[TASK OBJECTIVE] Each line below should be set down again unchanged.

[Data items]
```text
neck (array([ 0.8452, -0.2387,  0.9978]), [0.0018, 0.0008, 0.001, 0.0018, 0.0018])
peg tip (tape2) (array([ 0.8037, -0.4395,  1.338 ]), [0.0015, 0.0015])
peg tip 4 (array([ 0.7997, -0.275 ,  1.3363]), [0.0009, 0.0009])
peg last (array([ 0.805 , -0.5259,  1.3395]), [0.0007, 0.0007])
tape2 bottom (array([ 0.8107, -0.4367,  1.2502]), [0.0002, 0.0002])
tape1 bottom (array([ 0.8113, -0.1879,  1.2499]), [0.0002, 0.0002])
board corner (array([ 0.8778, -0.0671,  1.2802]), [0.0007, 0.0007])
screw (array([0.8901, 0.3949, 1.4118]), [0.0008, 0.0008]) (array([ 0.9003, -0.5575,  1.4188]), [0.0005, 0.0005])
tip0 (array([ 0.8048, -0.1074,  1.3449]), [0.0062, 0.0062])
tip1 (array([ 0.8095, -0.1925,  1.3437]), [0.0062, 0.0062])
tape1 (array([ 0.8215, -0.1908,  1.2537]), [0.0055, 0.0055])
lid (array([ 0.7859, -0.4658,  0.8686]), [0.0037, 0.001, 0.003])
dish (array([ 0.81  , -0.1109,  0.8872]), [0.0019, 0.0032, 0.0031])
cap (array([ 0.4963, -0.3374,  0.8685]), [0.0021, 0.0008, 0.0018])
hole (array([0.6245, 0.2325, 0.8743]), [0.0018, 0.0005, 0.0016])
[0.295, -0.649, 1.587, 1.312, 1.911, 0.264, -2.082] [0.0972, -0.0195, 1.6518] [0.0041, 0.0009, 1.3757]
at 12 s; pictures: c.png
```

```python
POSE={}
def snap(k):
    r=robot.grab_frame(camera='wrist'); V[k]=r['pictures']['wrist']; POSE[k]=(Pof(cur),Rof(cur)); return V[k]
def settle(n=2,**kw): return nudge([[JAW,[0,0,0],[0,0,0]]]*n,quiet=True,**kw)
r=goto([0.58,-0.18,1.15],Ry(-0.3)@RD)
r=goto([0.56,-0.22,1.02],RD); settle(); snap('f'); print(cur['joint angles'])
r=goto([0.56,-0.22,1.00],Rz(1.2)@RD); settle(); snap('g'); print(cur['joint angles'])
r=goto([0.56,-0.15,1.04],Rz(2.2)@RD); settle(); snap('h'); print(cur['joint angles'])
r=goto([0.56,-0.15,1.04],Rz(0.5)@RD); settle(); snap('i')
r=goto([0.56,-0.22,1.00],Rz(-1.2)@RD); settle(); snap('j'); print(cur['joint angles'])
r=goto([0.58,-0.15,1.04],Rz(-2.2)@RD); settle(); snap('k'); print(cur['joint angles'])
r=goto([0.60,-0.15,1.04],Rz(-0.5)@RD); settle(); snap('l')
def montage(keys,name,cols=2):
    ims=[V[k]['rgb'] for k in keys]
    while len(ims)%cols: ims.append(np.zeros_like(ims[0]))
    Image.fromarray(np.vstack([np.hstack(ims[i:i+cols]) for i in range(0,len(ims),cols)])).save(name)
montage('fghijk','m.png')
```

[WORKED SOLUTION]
```text
neck (array([ 0.8452, -0.2387,  0.9978]), [0.0018, 0.0008, 0.001, 0.0018, 0.0018])
peg tip (tape2) (array([ 0.8037, -0.4395,  1.338 ]), [0.0015, 0.0015])
peg tip 4 (array([ 0.7997, -0.275 ,  1.3363]), [0.0009, 0.0009])
peg last (array([ 0.805 , -0.5259,  1.3395]), [0.0007, 0.0007])
tape2 bottom (array([ 0.8107, -0.4367,  1.2502]), [0.0002, 0.0002])
tape1 bottom (array([ 0.8113, -0.1879,  1.2499]), [0.0002, 0.0002])
board corner (array([ 0.8778, -0.0671,  1.2802]), [0.0007, 0.0007])
screw (array([0.8901, 0.3949, 1.4118]), [0.0008, 0.0008]) (array([ 0.9003, -0.5575,  1.4188]), [0.0005, 0.0005])
tip0 (array([ 0.8048, -0.1074,  1.3449]), [0.0062, 0.0062])
tip1 (array([ 0.8095, -0.1925,  1.3437]), [0.0062, 0.0062])
tape1 (array([ 0.8215, -0.1908,  1.2537]), [0.0055, 0.0055])
lid (array([ 0.7859, -0.4658,  0.8686]), [0.0037, 0.001, 0.003])
dish (array([ 0.81  , -0.1109,  0.8872]), [0.0019, 0.0032, 0.0031])
cap (array([ 0.4963, -0.3374,  0.8685]), [0.0021, 0.0008, 0.0018])
hole (array([0.6245, 0.2325, 0.8743]), [0.0018, 0.0005, 0.0016])
[0.295, -0.649, 1.587, 1.312, 1.911, 0.264, -2.082] [0.0972, -0.0195, 1.6518] [0.0041, 0.0009, 1.3757]
at 12 s; pictures: c.png
```

```python
POSE={}
def snap(k):
    r=robot.grab_frame(camera='wrist'); V[k]=r['pictures']['wrist']; POSE[k]=(Pof(cur),Rof(cur)); return V[k]
def settle(n=2,**kw): return nudge([[JAW,[0,0,0],[0,0,0]]]*n,quiet=True,**kw)
r=goto([0.58,-0.18,1.15],Ry(-0.3)@RD)
r=goto([0.56,-0.22,1.02],RD); settle(); snap('f'); print(cur['joint angles'])
r=goto([0.56,-0.22,1.00],Rz(1.2)@RD); settle(); snap('g'); print(cur['joint angles'])
r=goto([0.56,-0.15,1.04],Rz(2.2)@RD); settle(); snap('h'); print(cur['joint angles'])
r=goto([0.56,-0.15,1.04],Rz(0.5)@RD); settle(); snap('i')
r=goto([0.56,-0.22,1.00],Rz(-1.2)@RD); settle(); snap('j'); print(cur['joint angles'])
r=goto([0.58,-0.15,1.04],Rz(-2.2)@RD); settle(); snap('k'); print(cur['joint angles'])
r=goto([0.60,-0.15,1.04],Rz(-0.5)@RD); settle(); snap('l')
def montage(keys,name,cols=2):
    ims=[V[k]['rgb'] for k in keys]
    while len(ims)%cols: ims.append(np.zeros_like(ims[0]))
    Image.fromarray(np.vstack([np.hstack(ims[i:i+cols]) for i in range(0,len(ims),cols)])).save(name)
montage('fghijk','m.png')
```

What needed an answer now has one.